Many Karens had been subjugated and enslaved by the Burman majority and, consequently, resented this Burman majority. When the British began to colonise the country, therefore, most Karens supported their arrival, although most did not take an active involvement in military actions. It was widely reported by the British that the Karens were good and loyal subjects of the British Empire, although this was something of an oversimplification.

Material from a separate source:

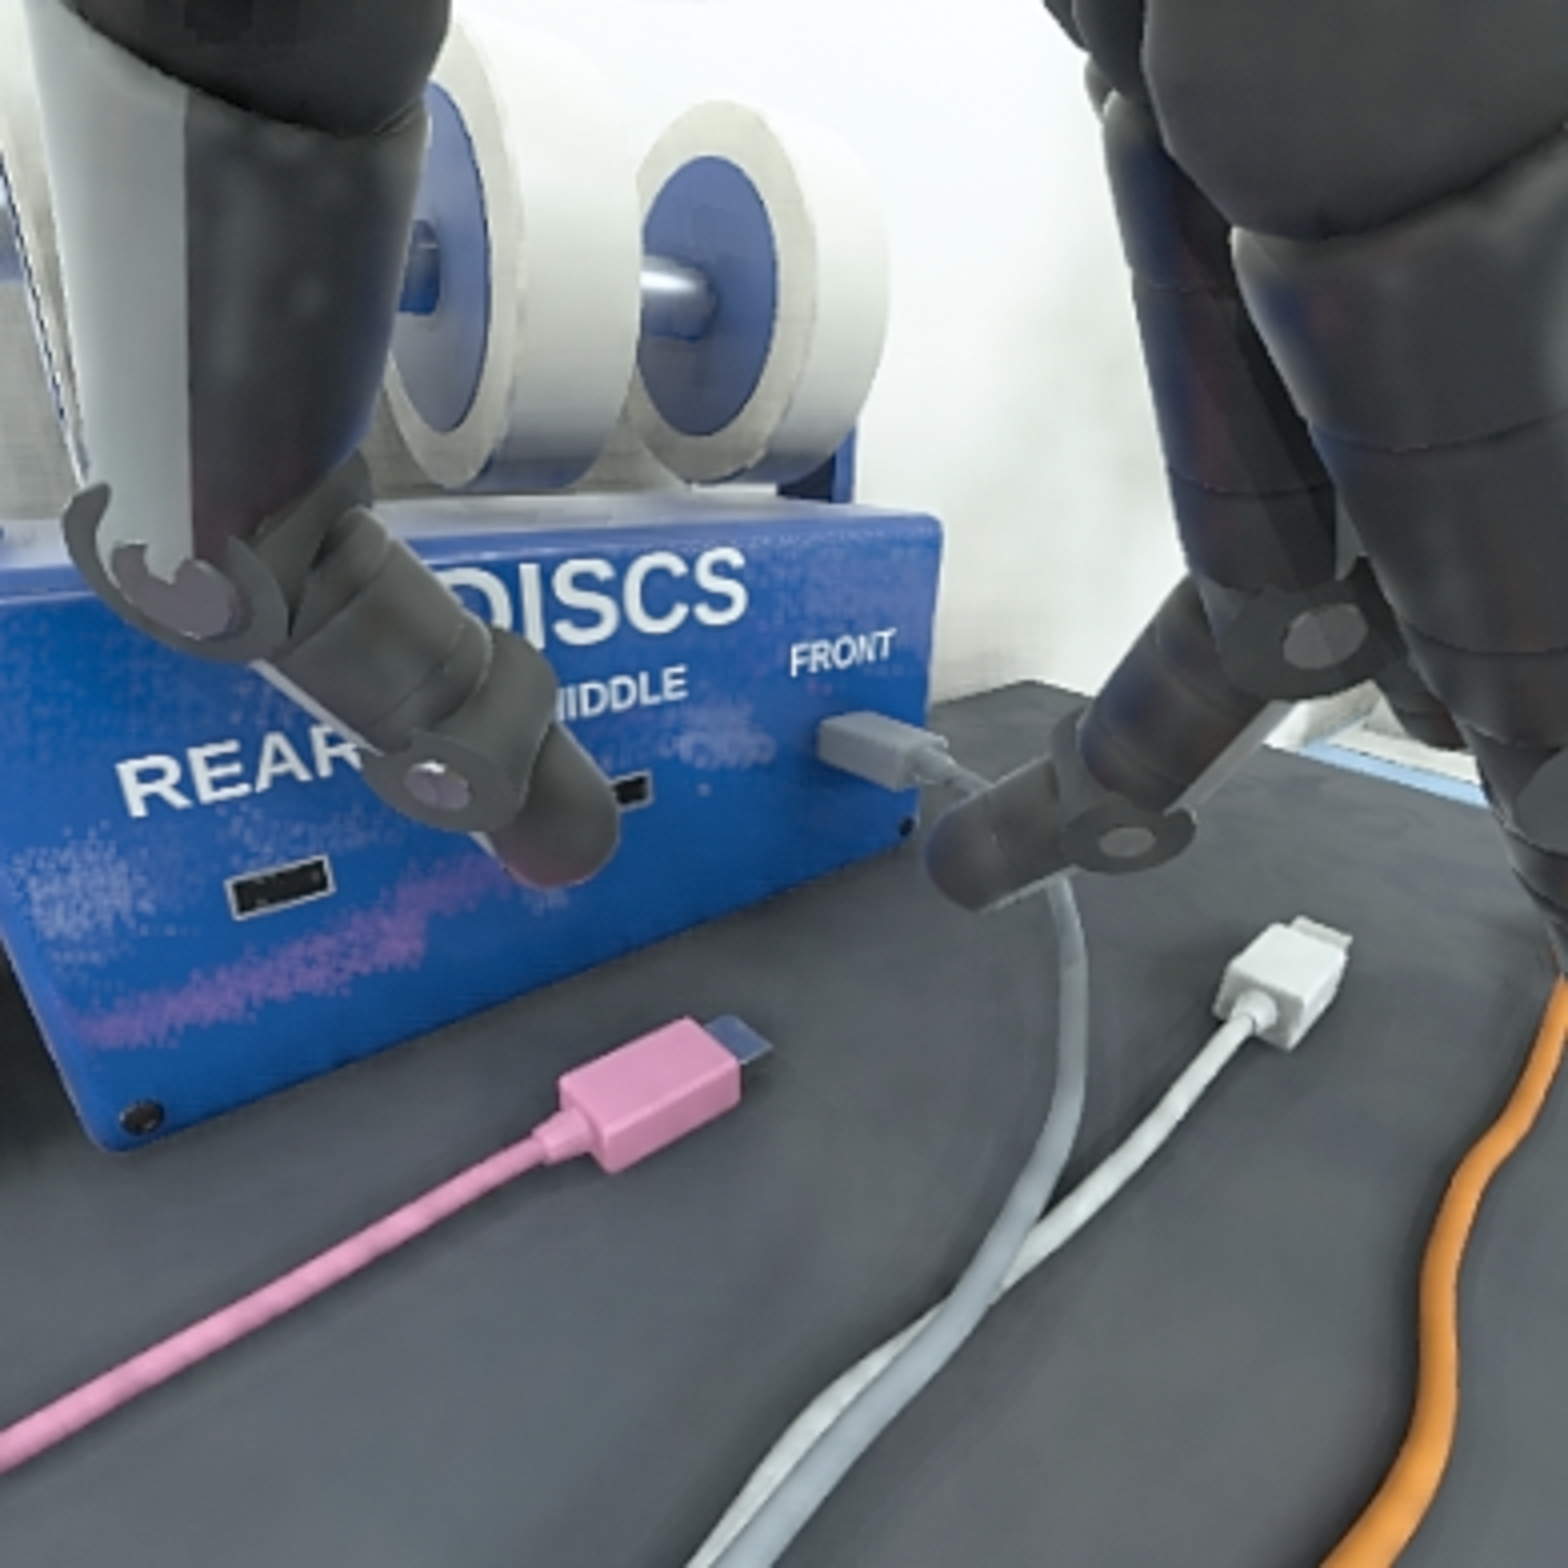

From about the 1820s, American missionaries had been active in trying to convert the Karens and others to their particular brand of Christianity. A strong emphasis is usually placed on bible study by American Christians of various sorts and, as a result, efforts were made to create a written form of Karen language for the first time, so that a version of the bible could be translated into Karen. Karens who converted to Christianity, therefore, received access to education and learning that enabled them to gain political control over the non-Christian Karens. This led to the subversion of traditional political and authority models in the Karen villages that made up the tiny Karen states. As the twentieth century succeeded the nineteenth, Karens were involved in creating a sense of Karen sensibility, in the same way that Burmans were creating their own sense of national identity as an oppressed people in their own country.

The Second World War in Burma


During the Second World War, the Japanese forced the disintegration of the British army in Burma that caused a power vacuum in the country. The Burmese Independence Army (BIA) had begun before the war as an anti-British resistance force and some had been using Japanese controlled China as a base for anti-British activities. When the BIA moved into Karen areas, it was inevitable that tensions and violence would flare, since the British-Karen alliance had continued to be strengthened on both sides.

At the end of the war, British administration of Burma resumed but soon found that irregular paramilitary forces could, if used, have made the country ungovernable. Aung San, the great independence leader, had moved from the military to the political sphere but still retained his ability to mobilise the irregular troops if required. An independent settlement of some sort must necessarily be arranged. The Karens generally varied between the wish to join an independent Burma as an autonomous region of some sort or else outright independence.